When I was a child, Bakra Eid in Karachi always came a day before everyone else celebrated. As Dawoodi Bohras, we follow the lunar calendar with precision—no guesswork, no sightings with telescopes or cloudy skies. Just clarity. Certainty. Our day of Eid would arrive, and I remember the rituals, the gatherings, the scent of fresh bakhoor wafting through the house, and of course, the goats tied outside waiting for their final day.
One year, my dad brought home a kassai—the man responsible for the zabah of our goat—and his name was Mahwiyah.
That name stunned me.
I was very young, but even then, the name Mahwiyah was so loaded. So strange. So heavy. All through Muharram, I’d hear the name spat out in every majlis with anger and grief, as a villain of history. And yet here he was, our butcher, smiling with his blood-stained apron and a name that seemed so far removed from warmth or celebration. Who named him? What were they thinking? Did they not know, or did they know and choose it anyway?
Fast forward to yesterday. I’m sitting in a tiny fishing town in southern Morocco—Mirleft—where the cliffs drop into the Atlantic and time slows down. We had lunch at a local restaurant and chatted with the owner, a young guy full of life and energy. His name? Yazid.
I paused. I confirmed it twice, thinking I’d misheard. Yazid. That Yazid. Another name dripping with history. Another name echoing centuries of pain. What parent looks at their child and says, “Let me name him Yazid”?
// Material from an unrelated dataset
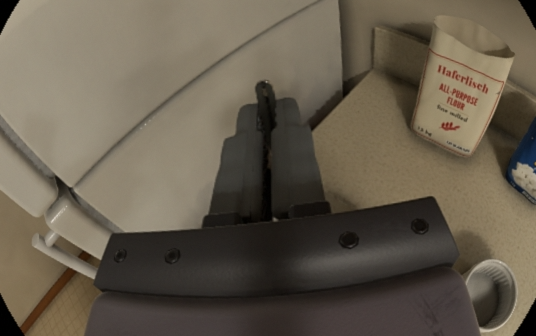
It’s fascinating, isn’t it? Names carry the weight of history, belief, identity, and yet sometimes they’re given as casually as a gift bag—unaware of what’s inside.
As we walked back from the restaurant, my thoughts wandered to the beach. To Hassan, the guy who runs the small seaside restaurant near our temporary home. He once told me something that stuck:
“There should be humanity before anything else.”
That line echoed louder yesterday. My eldest daughter must have sensed the discomfort on my face. She leaned in and whispered, “Remember Hassan’s words.”
Humanity before anything else.
Maybe that’s the bridge. Between names, between histories, between grief and grace. Maybe that’s the way to sit across from a Yazid or a Mahwiyah and see the person before the label. To hear their stories without the shadows of others who bore their names.
But still. Some names you never forget.